Hyperflex loci of hypersurfaces
Cristina Bertone, Martin Weimann
TL;DR
This work extends the classical study of flex loci to higher contact orders by introducing and analyzing the $k$-flex locus $V_k$ for general degree $d$ hypersurfaces $V\subset \mathbb{P}^n$. The authors develop an incidence framework via $\Gamma_k$ and its projection to the incidence base $\Phi$, then tie the geometry to a vector bundle of relative principal parts $\mathcal{E}^{k-1}(d)$ on $\Phi$. They prove precise dimensional results for $V_k$ and provide an explicit degree formula $\deg(V_k)=N_k(n,d)$ computed from the top Chern class $c_k(\mathcal{E}^{k-1}(d))$, using Schubert calculus on $\mathbb{G}(1,n)$ and Catalan trapezoids to obtain closed expressions. The results recover the classical flex locus case $k=n+1$ (BDSW) and describe the largest ruled subvariety $V_{\infty}$, including its nonemptiness criteria and explicit line counts in low-degree scenarios. Overall, the paper delivers a complete framework for higher-order contact loci in hypersurfaces, combining incidence geometry, Chern-class computations, and explicit combinatorial tools to yield exact dimensional and degree formulas.
Abstract
The $k$-flex locus of a projective hypersurface $V\subset \mathbb P^n$ is the locus of points $p\in V$ such that there is a line with order of contact at least $k$ with $V$ at $p$. Unexpected contact orders occur when $k\ge n+1$. The case $k=n+1$ is known as the classical flex locus, which has been studied in details in the literature.
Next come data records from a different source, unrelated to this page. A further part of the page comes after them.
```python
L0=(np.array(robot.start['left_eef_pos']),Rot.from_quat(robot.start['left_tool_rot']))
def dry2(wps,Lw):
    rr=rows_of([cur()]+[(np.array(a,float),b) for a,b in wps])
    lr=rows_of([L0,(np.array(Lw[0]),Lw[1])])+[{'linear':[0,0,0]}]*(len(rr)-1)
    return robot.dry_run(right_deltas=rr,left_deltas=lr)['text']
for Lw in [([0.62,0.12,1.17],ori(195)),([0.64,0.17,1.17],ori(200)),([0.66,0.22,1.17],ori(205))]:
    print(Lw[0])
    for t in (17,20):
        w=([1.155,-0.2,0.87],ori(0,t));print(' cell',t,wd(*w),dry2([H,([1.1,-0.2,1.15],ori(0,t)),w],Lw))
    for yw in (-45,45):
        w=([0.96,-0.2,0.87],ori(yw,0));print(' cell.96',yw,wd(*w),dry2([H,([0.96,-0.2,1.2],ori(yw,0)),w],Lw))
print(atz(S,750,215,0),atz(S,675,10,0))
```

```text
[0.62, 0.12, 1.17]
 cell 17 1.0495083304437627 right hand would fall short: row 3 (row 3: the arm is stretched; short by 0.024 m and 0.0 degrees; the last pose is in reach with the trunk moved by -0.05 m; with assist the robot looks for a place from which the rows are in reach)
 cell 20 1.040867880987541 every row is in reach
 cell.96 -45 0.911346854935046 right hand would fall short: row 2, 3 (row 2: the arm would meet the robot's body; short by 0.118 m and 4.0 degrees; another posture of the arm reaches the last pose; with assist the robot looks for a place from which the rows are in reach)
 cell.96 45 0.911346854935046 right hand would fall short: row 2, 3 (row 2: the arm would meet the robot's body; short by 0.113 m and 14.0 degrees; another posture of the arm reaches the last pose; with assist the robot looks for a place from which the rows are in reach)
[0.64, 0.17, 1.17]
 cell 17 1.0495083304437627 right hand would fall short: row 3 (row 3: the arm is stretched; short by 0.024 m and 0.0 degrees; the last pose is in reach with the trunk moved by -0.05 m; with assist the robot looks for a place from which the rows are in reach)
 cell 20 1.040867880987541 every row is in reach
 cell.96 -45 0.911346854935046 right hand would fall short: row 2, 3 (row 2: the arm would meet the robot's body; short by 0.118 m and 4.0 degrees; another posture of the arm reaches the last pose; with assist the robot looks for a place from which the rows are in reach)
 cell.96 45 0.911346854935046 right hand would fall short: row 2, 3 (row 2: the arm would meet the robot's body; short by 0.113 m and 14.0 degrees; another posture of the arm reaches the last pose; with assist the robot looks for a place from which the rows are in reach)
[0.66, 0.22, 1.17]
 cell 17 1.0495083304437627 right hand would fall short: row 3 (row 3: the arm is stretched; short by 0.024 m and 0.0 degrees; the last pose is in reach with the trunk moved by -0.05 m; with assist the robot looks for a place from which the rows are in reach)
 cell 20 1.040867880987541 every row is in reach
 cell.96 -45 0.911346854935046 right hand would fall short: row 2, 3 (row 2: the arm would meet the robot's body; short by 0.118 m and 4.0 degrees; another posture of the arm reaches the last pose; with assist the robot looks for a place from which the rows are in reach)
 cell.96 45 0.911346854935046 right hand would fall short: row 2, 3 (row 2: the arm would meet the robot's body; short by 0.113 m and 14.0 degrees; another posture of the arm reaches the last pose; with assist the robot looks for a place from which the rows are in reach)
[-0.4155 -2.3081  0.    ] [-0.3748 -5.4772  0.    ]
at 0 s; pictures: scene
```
This paper is dedicated to compute the dimension and the degree of the $k$-flex locus of a general degree $d$ hypersurface for any value of $k$. As a corollary, we compute the dimension and the degree of the biggest ruled subvariety of a general hypersurface. We show moreover that through a generic $k$-flex point passes a unique $k$-flex line and that this line has contact order exactly $k$ if $k\le d$. The proof is based on the computation of the top Chern class of a certain vector bundle of relative principal parts, inspired by and generalizing a work of Eisenbud and Harris.